Lo más gracioso es que quienes usan el tag (que no son muchos, costarricenses y fue hace ya un rato) son de mi edad: ya entraditos en los veintes, en la supuesta flor de la juventud. Pero en la vida de ciudad la expectativa de vida es más corta o somos más debiluchos. La contaminación, las horas de trabajo, las presas (o tacos) en las autopistas y la falta de ejercicio (y exceso de cervezas) aumentan la incidencia de #metiemblaelojo.

He estado pasando una semana de esas, en q me gustaría publicar todo con el tag del ojo tembloroso. Pero recuerdo que ese mal está en la familia, el de llamar a los parientes y que lo único que uno tenga para contar sea justamente lo mal que le va a uno de salud (sobre todo cuando ninguno de los síntomas es remotamente mortal). Así que mejor lo limito acá al blog, donde entrar ya viene con advertencia de aguantarse mis neurosis.

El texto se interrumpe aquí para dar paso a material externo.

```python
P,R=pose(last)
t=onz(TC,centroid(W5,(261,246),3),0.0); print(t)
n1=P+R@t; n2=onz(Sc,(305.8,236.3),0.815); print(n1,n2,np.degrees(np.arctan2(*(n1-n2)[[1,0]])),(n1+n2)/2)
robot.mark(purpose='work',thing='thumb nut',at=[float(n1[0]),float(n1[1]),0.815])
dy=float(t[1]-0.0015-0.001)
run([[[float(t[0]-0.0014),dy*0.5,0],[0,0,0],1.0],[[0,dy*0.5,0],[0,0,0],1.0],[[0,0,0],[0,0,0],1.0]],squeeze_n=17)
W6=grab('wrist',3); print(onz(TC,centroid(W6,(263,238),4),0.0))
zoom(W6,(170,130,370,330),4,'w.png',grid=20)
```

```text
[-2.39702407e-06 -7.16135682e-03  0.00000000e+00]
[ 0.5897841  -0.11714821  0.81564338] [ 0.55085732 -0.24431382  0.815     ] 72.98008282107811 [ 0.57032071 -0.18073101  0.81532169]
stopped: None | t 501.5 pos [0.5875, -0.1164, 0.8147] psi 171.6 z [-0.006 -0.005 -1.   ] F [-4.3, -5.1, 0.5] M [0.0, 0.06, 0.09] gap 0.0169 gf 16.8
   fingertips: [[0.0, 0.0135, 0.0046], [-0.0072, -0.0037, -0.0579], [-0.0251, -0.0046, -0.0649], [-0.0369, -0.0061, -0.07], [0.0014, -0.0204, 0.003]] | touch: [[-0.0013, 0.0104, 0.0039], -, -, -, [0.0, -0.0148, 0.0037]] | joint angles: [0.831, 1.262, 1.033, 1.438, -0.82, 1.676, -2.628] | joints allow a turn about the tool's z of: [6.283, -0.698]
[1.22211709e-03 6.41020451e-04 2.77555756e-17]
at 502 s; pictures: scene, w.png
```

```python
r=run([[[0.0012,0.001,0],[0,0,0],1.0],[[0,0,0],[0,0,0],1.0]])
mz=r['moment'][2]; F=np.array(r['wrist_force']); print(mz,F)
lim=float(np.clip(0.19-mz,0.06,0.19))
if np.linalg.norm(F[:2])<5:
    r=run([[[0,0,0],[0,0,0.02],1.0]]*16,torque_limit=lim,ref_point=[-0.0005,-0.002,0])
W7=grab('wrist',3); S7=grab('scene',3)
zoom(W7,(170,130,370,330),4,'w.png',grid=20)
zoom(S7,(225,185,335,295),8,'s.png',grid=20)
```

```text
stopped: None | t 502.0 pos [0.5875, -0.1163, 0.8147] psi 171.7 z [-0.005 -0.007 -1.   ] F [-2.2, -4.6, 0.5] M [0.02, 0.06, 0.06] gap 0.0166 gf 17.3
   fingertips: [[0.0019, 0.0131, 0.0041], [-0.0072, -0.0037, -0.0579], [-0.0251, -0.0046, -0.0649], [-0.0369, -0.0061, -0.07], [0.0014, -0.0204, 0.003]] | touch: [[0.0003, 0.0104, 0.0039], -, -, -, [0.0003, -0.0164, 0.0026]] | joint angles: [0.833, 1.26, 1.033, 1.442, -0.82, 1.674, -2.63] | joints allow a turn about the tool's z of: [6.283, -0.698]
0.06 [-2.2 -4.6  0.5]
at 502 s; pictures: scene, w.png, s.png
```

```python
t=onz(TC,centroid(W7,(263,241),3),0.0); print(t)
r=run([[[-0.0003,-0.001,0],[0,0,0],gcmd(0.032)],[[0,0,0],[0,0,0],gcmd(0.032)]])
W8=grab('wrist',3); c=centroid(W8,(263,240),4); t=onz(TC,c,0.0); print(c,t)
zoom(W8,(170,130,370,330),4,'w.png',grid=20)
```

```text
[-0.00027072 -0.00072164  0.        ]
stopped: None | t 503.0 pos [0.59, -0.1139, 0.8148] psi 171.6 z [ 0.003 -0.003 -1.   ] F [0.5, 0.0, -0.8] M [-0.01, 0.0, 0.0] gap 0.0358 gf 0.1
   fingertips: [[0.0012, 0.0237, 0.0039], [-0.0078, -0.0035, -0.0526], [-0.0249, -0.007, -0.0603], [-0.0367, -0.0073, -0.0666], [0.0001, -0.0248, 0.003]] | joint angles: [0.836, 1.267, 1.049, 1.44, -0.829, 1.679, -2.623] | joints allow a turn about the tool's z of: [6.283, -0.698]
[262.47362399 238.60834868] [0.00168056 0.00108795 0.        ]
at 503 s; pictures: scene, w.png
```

Padezco migrañas. Para lidiar con las migrañas me han recetado una medicina con una lista interminable de posibles efectos secundarios. Me toca tomármelas hasta que pueda ver al neurólogo, y resulta que en la clínica donde me dieron la cita ya no hay neurólogo, así que se extiende el periodo de espera. Y estoy viendo como me ataca cada uno de esos efectos secundarios, aunque la dosis que consumo es mínima. Entonces sí, las migrañas son horribles, debilitantes y me dan ganas de sacarme los ojos con una cuchara, pero vale la pena bloquearlas para después sufrir de malestares estomacales, boca seca, mal genio, fatiga extrema, pérdida del apetito, aumento de peso, caries y reacciones cutáneas? Vale la pena quejarse de la boca seca y los ojos arenosos cuando existe la posibilidad que la jaqueca ceda? Y que sólo se pondrán peores los efectos secundarios antes de mejorar lo de las migrañas.

Entonces dejo acá la queja. Y seguiré tomando las medicinas y echándoles la culpa de todos mis males, pero confiando que me vayan a resolver aquel que me impide salir de casa, y suerte, se me aguantan el mal genio.